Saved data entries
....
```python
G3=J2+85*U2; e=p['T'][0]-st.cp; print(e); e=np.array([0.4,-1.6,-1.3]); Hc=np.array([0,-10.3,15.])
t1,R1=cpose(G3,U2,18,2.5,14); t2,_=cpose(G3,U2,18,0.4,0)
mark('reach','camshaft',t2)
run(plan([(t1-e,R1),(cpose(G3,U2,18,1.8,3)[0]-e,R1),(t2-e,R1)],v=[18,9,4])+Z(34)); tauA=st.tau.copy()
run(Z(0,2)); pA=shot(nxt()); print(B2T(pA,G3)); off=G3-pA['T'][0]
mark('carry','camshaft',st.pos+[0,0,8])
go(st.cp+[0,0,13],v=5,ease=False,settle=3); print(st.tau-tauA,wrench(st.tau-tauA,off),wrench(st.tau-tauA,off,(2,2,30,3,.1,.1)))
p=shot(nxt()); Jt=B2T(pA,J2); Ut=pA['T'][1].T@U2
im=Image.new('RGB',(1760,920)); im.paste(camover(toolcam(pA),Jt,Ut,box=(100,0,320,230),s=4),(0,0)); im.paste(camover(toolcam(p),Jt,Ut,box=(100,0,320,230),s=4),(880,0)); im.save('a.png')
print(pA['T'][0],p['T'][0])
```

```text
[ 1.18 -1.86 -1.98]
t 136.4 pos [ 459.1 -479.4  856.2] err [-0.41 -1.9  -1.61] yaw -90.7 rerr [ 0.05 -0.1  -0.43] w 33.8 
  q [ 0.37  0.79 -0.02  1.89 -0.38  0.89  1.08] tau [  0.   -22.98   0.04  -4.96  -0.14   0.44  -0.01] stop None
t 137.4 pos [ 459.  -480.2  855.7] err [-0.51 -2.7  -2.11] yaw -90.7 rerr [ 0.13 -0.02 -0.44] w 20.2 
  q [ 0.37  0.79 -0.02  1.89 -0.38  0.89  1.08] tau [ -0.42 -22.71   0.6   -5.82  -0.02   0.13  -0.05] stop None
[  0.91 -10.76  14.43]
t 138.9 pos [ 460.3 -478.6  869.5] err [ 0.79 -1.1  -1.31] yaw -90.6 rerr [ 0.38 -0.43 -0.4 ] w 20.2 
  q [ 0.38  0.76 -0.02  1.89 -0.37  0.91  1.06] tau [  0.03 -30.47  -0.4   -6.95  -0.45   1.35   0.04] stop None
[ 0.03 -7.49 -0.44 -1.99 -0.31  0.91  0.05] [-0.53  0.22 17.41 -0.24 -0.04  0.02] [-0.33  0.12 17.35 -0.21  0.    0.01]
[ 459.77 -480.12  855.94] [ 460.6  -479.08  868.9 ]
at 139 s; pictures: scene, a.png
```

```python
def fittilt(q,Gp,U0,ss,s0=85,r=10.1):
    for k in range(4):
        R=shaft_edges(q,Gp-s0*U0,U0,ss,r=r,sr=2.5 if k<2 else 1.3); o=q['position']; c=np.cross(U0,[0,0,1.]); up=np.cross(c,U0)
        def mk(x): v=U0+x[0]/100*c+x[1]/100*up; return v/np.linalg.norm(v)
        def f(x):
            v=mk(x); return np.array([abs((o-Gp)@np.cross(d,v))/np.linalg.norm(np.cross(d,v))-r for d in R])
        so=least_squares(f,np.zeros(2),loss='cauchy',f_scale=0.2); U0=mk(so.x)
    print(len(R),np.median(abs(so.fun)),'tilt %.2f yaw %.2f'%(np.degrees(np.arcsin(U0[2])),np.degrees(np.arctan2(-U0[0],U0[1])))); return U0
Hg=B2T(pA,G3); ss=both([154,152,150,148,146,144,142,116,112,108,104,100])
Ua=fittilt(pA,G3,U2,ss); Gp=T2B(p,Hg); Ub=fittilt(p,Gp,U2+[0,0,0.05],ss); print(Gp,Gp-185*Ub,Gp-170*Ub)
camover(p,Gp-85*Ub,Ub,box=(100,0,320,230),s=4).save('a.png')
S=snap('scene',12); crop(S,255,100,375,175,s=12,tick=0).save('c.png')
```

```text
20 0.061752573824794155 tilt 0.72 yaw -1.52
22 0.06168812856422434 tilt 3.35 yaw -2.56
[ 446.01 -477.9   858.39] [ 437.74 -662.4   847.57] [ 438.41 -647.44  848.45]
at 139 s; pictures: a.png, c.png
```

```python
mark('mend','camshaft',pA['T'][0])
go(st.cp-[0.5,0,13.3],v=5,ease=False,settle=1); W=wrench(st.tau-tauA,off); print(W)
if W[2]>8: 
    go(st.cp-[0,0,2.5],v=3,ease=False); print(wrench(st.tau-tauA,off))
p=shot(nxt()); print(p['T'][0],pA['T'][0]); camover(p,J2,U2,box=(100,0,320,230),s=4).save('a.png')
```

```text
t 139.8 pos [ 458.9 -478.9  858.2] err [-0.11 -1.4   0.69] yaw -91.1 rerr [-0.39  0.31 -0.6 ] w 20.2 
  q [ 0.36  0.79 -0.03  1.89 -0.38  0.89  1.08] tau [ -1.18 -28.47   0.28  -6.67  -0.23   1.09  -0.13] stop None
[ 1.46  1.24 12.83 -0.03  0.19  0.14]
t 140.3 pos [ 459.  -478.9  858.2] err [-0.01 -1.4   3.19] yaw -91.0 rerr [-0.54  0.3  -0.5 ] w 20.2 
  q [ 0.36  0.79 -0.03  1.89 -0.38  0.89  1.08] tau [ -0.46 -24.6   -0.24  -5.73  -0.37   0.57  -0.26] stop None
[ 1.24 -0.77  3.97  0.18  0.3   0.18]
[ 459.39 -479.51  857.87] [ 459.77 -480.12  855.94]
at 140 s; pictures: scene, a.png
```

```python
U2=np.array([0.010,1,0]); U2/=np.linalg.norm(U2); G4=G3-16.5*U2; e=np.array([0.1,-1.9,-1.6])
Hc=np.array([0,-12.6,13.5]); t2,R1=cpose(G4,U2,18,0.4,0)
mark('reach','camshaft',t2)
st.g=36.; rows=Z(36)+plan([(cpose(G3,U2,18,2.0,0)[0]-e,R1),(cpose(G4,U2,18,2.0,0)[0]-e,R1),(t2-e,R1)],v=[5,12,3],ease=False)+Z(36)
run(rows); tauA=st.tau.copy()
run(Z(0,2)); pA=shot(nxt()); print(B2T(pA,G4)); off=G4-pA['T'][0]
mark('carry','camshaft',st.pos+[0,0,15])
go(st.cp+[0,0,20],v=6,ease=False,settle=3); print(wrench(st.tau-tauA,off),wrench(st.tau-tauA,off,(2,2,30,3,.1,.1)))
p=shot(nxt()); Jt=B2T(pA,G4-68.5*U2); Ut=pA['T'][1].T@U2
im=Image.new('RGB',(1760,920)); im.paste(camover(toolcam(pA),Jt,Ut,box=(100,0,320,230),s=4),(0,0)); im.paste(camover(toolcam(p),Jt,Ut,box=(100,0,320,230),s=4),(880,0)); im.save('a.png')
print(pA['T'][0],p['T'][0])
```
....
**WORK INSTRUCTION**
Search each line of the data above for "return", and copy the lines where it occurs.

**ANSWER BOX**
        def mk(x): v=U0+x[0]/100*c+x[1]/100*up; return v/np.linalg.norm(v)
            v=mk(x); return np.array([abs((o-Gp)@np.cross(d,v))/np.linalg.norm(np.cross(d,v))-r for d in R])
    print(len(R),np.median(abs(so.fun)),'tilt %.2f yaw %.2f'%(np.degrees(np.arcsin(U0[2])),np.degrees(np.arctan2(-U0[0],U0[1])))); return U0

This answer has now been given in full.